Always Events, developed in the United States by the Picker Institute and currently directed by the Institute for Healthcare Improvement (IHI), is defined by the aspects of care that always should be completed when patients, their family members, and partners come into contact with healthcare professionals and the healthcare institution.
Always Events focus on patient care aspects which are considered important enough by the patient and their family that care providers should always handle them well.
This blog describes what Always Events implies, how to recognize it, how to create it and how it compares to a Just Culture.
Always Event
The definition of Always Events has a lovely ring to it. Simply put, an Always Event is a promise to the patient. A promise to work together and to listen to them. The results of this promise must make the patient, their partners, family, and caretakers certain of four things:
- What we are going to do today
- What the next step is
- What is expected of me
- Someone will listen to me
The characteristics of an Always Event
An Always Event is characterised by clear, proactive actions and behaviours that:
- create a foundation for working together with patients, their partners and family members, and other possible caretakers;
- ensure the best possible experience for the patient and improved results;
- serve as a common thread for all parties involved and indicate a dedicated effort to personal and family-oriented care;
- broadens the meaning of healthcare services as a whole.
What Always Events are
- Reliable procedures and behaviours that ensure the best possible patient care.
- Agreed upon with patients, families, partners, and other caretakers.
- Integrated into a coherent, patient-oriented care strategy.
What Always Events are not
- Proven healthcare practices (i.e. hand washing) or a generally applicable professional standard such as treating patients with dignity and respect.
- Improvements on procedures that are done ‘for’ the patient and their family.
- Temporary or improvised improvements.
Where an Always Event distinguishes itself, is in the experiences of the patient, partner, family, and other caretakers that results in an indispensable improvement in the entire healthcare process.
The four criteria for an Always Event
An Always Event must meet these four criteria:
- Important: Patients, partners, family, and other caretakers have deemed it fundamental for the quality of the care provided and expect a positive effect when it is successfully implemented.
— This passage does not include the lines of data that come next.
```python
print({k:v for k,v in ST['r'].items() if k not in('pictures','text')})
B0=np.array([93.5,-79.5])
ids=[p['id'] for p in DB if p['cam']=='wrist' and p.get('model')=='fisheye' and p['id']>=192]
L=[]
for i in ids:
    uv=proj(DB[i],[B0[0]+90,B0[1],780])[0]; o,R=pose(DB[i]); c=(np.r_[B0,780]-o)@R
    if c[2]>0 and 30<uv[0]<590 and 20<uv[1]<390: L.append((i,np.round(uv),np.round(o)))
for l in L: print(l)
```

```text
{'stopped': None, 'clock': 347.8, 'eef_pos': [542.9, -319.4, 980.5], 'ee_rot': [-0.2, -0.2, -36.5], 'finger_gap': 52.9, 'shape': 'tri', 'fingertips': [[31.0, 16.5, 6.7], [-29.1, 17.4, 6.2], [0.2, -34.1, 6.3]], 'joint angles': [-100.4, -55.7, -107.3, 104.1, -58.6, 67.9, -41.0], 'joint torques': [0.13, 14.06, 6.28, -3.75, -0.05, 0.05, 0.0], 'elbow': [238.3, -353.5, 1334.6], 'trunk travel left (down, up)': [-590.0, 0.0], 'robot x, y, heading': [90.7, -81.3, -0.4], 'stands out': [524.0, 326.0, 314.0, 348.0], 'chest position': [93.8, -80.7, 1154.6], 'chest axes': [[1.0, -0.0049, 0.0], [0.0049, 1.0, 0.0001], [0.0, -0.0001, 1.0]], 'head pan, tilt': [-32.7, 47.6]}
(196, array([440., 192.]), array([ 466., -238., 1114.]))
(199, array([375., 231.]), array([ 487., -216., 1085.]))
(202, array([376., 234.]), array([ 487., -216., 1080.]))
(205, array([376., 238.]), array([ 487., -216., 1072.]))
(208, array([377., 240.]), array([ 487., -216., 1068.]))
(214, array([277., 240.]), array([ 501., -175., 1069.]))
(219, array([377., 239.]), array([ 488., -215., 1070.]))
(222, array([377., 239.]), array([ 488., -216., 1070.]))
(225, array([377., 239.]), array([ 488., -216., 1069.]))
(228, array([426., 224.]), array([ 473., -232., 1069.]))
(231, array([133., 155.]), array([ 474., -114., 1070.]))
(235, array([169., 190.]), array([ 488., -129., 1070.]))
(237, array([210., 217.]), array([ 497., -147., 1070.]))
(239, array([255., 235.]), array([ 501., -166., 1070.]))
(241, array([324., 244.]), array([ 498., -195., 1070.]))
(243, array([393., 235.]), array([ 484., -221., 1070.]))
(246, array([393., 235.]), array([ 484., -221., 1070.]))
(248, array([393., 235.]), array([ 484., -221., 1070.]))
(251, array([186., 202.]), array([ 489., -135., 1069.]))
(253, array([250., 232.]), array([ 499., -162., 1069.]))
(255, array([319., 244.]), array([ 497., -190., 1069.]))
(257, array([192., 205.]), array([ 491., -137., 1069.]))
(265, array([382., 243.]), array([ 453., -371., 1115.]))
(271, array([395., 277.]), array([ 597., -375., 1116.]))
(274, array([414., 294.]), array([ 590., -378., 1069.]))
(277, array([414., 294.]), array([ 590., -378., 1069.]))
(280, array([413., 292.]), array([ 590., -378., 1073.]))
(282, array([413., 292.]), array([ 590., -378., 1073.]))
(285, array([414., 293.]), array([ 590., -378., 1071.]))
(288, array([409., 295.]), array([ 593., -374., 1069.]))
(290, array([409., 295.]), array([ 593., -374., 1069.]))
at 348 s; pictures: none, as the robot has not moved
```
- Proven: The Event has proven its value as a contribution to the best possible care and respectful interactions with patients, families, and other caretakers, whether through research or through improvement of quality over the long term.
- Measurable: The Event is specific enough to determine that the procedures or behaviours established are reliable. This is a difficult requirement to quantify in Always Events and is rather ambitious.
- Sustainable and affordable: The Event must be plausible and sustainable without substantial innovations, investments, or the purchase of new equipment. This requirement is primarily intended to have healthcare improvements looked at within the organisation by investing in healthcare processes and relationship-based care.
Always Events and Just Culture
Where Just Culture focuses on the organisation itself and the handling of human errors, Always Events focuses on the patient. By focusing on the positive aspects of healthcare, namely the aspects that a patient must always receive and should also be promised and agreed upon with the patient, partners, their family, and other caretakers, it is not only the healthcare quality and involvement of the caretakers that improves, but particularly the experience and safety of the patient.